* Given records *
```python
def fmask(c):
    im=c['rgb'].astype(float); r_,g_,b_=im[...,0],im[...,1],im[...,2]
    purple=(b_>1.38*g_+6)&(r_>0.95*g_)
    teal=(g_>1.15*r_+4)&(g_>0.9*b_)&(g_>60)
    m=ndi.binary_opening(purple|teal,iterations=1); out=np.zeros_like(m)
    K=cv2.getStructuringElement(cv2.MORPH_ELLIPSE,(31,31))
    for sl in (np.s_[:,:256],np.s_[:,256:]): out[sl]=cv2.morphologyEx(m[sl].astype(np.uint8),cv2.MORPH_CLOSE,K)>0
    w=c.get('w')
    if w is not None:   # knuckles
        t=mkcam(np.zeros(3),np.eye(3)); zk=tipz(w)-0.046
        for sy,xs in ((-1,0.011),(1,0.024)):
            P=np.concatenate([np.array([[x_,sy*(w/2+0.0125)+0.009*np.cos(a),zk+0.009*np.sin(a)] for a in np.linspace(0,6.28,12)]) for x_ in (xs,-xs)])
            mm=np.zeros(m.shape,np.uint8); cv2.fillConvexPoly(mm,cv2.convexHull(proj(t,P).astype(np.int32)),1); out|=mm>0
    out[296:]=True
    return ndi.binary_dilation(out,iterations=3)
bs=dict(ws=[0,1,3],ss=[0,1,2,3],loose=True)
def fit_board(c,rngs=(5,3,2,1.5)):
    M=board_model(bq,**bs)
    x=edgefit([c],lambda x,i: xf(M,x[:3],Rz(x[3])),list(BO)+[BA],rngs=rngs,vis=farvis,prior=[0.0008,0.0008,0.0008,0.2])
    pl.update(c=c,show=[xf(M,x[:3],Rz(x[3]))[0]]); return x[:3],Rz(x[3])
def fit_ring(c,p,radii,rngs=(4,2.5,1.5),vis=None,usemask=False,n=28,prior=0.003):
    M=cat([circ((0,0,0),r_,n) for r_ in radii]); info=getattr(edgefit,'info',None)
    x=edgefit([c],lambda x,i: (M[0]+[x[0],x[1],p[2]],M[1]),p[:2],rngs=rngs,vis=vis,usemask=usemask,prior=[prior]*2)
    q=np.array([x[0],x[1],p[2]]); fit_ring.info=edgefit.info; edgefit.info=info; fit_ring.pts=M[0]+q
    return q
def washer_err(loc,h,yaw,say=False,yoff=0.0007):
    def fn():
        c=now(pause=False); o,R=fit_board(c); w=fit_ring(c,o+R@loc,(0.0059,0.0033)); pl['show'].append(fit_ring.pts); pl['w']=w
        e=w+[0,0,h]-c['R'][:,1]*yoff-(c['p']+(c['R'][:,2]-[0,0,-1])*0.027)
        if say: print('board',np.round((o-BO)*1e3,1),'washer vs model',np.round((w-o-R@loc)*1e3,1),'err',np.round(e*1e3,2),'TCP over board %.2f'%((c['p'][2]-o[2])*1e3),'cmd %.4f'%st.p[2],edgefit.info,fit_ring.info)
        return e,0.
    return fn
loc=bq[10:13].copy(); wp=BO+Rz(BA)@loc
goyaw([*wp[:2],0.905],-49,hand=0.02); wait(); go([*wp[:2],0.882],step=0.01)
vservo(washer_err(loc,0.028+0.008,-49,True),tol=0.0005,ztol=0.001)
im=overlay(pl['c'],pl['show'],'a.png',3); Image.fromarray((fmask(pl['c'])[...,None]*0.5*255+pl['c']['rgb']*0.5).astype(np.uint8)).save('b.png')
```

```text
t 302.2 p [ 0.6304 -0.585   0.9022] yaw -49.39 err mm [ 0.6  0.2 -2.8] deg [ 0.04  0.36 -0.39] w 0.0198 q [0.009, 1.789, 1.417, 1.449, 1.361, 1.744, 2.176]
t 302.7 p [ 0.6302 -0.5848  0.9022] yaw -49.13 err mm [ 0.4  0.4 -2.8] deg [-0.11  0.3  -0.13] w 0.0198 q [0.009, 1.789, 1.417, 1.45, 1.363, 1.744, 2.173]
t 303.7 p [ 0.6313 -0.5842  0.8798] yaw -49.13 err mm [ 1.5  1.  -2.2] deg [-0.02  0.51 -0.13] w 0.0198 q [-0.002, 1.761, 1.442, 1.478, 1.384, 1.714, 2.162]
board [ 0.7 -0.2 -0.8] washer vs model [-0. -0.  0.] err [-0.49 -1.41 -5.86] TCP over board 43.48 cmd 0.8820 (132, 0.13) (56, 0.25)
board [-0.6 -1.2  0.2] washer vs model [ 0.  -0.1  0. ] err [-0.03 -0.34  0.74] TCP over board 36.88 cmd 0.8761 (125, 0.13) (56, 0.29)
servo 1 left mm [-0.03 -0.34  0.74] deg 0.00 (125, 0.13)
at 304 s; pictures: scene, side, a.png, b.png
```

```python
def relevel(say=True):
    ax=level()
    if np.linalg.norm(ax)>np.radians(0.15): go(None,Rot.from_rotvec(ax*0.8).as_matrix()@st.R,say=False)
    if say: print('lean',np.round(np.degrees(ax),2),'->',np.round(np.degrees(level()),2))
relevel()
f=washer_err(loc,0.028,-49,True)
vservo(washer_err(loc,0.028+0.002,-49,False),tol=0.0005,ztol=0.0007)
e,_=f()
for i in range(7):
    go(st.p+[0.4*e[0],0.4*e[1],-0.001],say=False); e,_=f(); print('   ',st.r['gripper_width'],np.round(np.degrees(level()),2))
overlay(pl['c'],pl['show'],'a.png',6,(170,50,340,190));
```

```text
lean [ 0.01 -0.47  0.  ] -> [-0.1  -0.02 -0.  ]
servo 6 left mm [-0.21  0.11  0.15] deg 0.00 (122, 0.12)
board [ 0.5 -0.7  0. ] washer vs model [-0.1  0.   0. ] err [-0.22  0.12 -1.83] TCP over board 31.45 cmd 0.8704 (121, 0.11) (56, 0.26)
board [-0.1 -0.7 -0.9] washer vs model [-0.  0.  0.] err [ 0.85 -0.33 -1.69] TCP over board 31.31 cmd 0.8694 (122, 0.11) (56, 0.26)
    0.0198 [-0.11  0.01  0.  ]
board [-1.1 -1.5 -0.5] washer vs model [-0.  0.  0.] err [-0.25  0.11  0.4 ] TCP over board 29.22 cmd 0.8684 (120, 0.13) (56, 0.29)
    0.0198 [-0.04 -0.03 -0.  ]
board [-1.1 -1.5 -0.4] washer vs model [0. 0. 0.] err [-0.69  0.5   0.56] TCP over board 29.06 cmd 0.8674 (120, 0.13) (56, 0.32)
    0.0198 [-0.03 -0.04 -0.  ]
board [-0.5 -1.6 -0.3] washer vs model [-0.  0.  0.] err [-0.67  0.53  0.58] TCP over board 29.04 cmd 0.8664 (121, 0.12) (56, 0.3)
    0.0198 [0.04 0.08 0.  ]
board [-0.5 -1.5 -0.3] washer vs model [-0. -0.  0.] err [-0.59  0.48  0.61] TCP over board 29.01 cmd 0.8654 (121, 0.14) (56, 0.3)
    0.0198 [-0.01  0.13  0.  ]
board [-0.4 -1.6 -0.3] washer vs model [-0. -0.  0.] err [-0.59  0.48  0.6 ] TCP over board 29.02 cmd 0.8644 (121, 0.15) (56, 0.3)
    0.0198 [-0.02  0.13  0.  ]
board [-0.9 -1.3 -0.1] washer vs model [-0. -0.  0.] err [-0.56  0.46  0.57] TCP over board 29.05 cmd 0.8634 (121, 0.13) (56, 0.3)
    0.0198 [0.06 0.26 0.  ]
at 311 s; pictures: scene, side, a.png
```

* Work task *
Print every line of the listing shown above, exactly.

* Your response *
```python
def fmask(c):
    im=c['rgb'].astype(float); r_,g_,b_=im[...,0],im[...,1],im[...,2]
    purple=(b_>1.38*g_+6)&(r_>0.95*g_)
    teal=(g_>1.15*r_+4)&(g_>0.9*b_)&(g_>60)
    m=ndi.binary_opening(purple|teal,iterations=1); out=np.zeros_like(m)
    K=cv2.getStructuringElement(cv2.MORPH_ELLIPSE,(31,31))
    for sl in (np.s_[:,:256],np.s_[:,256:]): out[sl]=cv2.morphologyEx(m[sl].astype(np.uint8),cv2.MORPH_CLOSE,K)>0
    w=c.get('w')
    if w is not None:   # knuckles
        t=mkcam(np.zeros(3),np.eye(3)); zk=tipz(w)-0.046
        for sy,xs in ((-1,0.011),(1,0.024)):
            P=np.concatenate([np.array([[x_,sy*(w/2+0.0125)+0.009*np.cos(a),zk+0.009*np.sin(a)] for a in np.linspace(0,6.28,12)]) for x_ in (xs,-xs)])
            mm=np.zeros(m.shape,np.uint8); cv2.fillConvexPoly(mm,cv2.convexHull(proj(t,P).astype(np.int32)),1); out|=mm>0
    out[296:]=True
    return ndi.binary_dilation(out,iterations=3)
bs=dict(ws=[0,1,3],ss=[0,1,2,3],loose=True)
def fit_board(c,rngs=(5,3,2,1.5)):
    M=board_model(bq,**bs)
    x=edgefit([c],lambda x,i: xf(M,x[:3],Rz(x[3])),list(BO)+[BA],rngs=rngs,vis=farvis,prior=[0.0008,0.0008,0.0008,0.2])
    pl.update(c=c,show=[xf(M,x[:3],Rz(x[3]))[0]]); return x[:3],Rz(x[3])
def fit_ring(c,p,radii,rngs=(4,2.5,1.5),vis=None,usemask=False,n=28,prior=0.003):
    M=cat([circ((0,0,0),r_,n) for r_ in radii]); info=getattr(edgefit,'info',None)
    x=edgefit([c],lambda x,i: (M[0]+[x[0],x[1],p[2]],M[1]),p[:2],rngs=rngs,vis=vis,usemask=usemask,prior=[prior]*2)
    q=np.array([x[0],x[1],p[2]]); fit_ring.info=edgefit.info; edgefit.info=info; fit_ring.pts=M[0]+q
    return q
def washer_err(loc,h,yaw,say=False,yoff=0.0007):
    def fn():
        c=now(pause=False); o,R=fit_board(c); w=fit_ring(c,o+R@loc,(0.0059,0.0033)); pl['show'].append(fit_ring.pts); pl['w']=w
        e=w+[0,0,h]-c['R'][:,1]*yoff-(c['p']+(c['R'][:,2]-[0,0,-1])*0.027)
        if say: print('board',np.round((o-BO)*1e3,1),'washer vs model',np.round((w-o-R@loc)*1e3,1),'err',np.round(e*1e3,2),'TCP over board %.2f'%((c['p'][2]-o[2])*1e3),'cmd %.4f'%st.p[2],edgefit.info,fit_ring.info)
        return e,0.
    return fn
loc=bq[10:13].copy(); wp=BO+Rz(BA)@loc
goyaw([*wp[:2],0.905],-49,hand=0.02); wait(); go([*wp[:2],0.882],step=0.01)
vservo(washer_err(loc,0.028+0.008,-49,True),tol=0.0005,ztol=0.001)
im=overlay(pl['c'],pl['show'],'a.png',3); Image.fromarray((fmask(pl['c'])[...,None]*0.5*255+pl['c']['rgb']*0.5).astype(np.uint8)).save('b.png')
```

```text
t 302.2 p [ 0.6304 -0.585   0.9022] yaw -49.39 err mm [ 0.6  0.2 -2.8] deg [ 0.04  0.36 -0.39] w 0.0198 q [0.009, 1.789, 1.417, 1.449, 1.361, 1.744, 2.176]
t 302.7 p [ 0.6302 -0.5848  0.9022] yaw -49.13 err mm [ 0.4  0.4 -2.8] deg [-0.11  0.3  -0.13] w 0.0198 q [0.009, 1.789, 1.417, 1.45, 1.363, 1.744, 2.173]
t 303.7 p [ 0.6313 -0.5842  0.8798] yaw -49.13 err mm [ 1.5  1.  -2.2] deg [-0.02  0.51 -0.13] w 0.0198 q [-0.002, 1.761, 1.442, 1.478, 1.384, 1.714, 2.162]
board [ 0.7 -0.2 -0.8] washer vs model [-0. -0.  0.] err [-0.49 -1.41 -5.86] TCP over board 43.48 cmd 0.8820 (132, 0.13) (56, 0.25)
board [-0.6 -1.2  0.2] washer vs model [ 0.  -0.1  0. ] err [-0.03 -0.34  0.74] TCP over board 36.88 cmd 0.8761 (125, 0.13) (56, 0.29)
servo 1 left mm [-0.03 -0.34  0.74] deg 0.00 (125, 0.13)
at 304 s; pictures: scene, side, a.png, b.png
```

```python
def relevel(say=True):
    ax=level()
    if np.linalg.norm(ax)>np.radians(0.15): go(None,Rot.from_rotvec(ax*0.8).as_matrix()@st.R,say=False)
    if say: print('lean',np.round(np.degrees(ax),2),'->',np.round(np.degrees(level()),2))
relevel()
f=washer_err(loc,0.028,-49,True)
vservo(washer_err(loc,0.028+0.002,-49,False),tol=0.0005,ztol=0.0007)
e,_=f()
for i in range(7):
    go(st.p+[0.4*e[0],0.4*e[1],-0.001],say=False); e,_=f(); print('   ',st.r['gripper_width'],np.round(np.degrees(level()),2))
overlay(pl['c'],pl['show'],'a.png',6,(170,50,340,190));
```

```text
lean [ 0.01 -0.47  0.  ] -> [-0.1  -0.02 -0.  ]
servo 6 left mm [-0.21  0.11  0.15] deg 0.00 (122, 0.12)
board [ 0.5 -0.7  0. ] washer vs model [-0.1  0.   0. ] err [-0.22  0.12 -1.83] TCP over board 31.45 cmd 0.8704 (121, 0.11) (56, 0.26)
board [-0.1 -0.7 -0.9] washer vs model [-0.  0.  0.] err [ 0.85 -0.33 -1.69] TCP over board 31.31 cmd 0.8694 (122, 0.11) (56, 0.26)
    0.0198 [-0.11  0.01  0.  ]
board [-1.1 -1.5 -0.5] washer vs model [-0.  0.  0.] err [-0.25  0.11  0.4 ] TCP over board 29.22 cmd 0.8684 (120, 0.13) (56, 0.29)
    0.0198 [-0.04 -0.03 -0.  ]
board [-1.1 -1.5 -0.4] washer vs model [0. 0. 0.] err [-0.69  0.5   0.56] TCP over board 29.06 cmd 0.8674 (120, 0.13) (56, 0.32)
    0.0198 [-0.03 -0.04 -0.  ]
board [-0.5 -1.6 -0.3] washer vs model [-0.  0.  0.] err [-0.67  0.53  0.58] TCP over board 29.04 cmd 0.8664 (121, 0.12) (56, 0.3)
    0.0198 [0.04 0.08 0.  ]
board [-0.5 -1.5 -0.3] washer vs model [-0. -0.  0.] err [-0.59  0.48  0.61] TCP over board 29.01 cmd 0.8654 (121, 0.14) (56, 0.3)
    0.0198 [-0.01  0.13  0.  ]
board [-0.4 -1.6 -0.3] washer vs model [-0. -0.  0.] err [-0.59  0.48  0.6 ] TCP over board 29.02 cmd 0.8644 (121, 0.15) (56, 0.3)
    0.0198 [-0.02  0.13  0.  ]
board [-0.9 -1.3 -0.1] washer vs model [-0. -0.  0.] err [-0.56  0.46  0.57] TCP over board 29.05 cmd 0.8634 (121, 0.13) (56, 0.3)
    0.0198 [0.06 0.26 0.  ]
at 311 s; pictures: scene, side, a.png
```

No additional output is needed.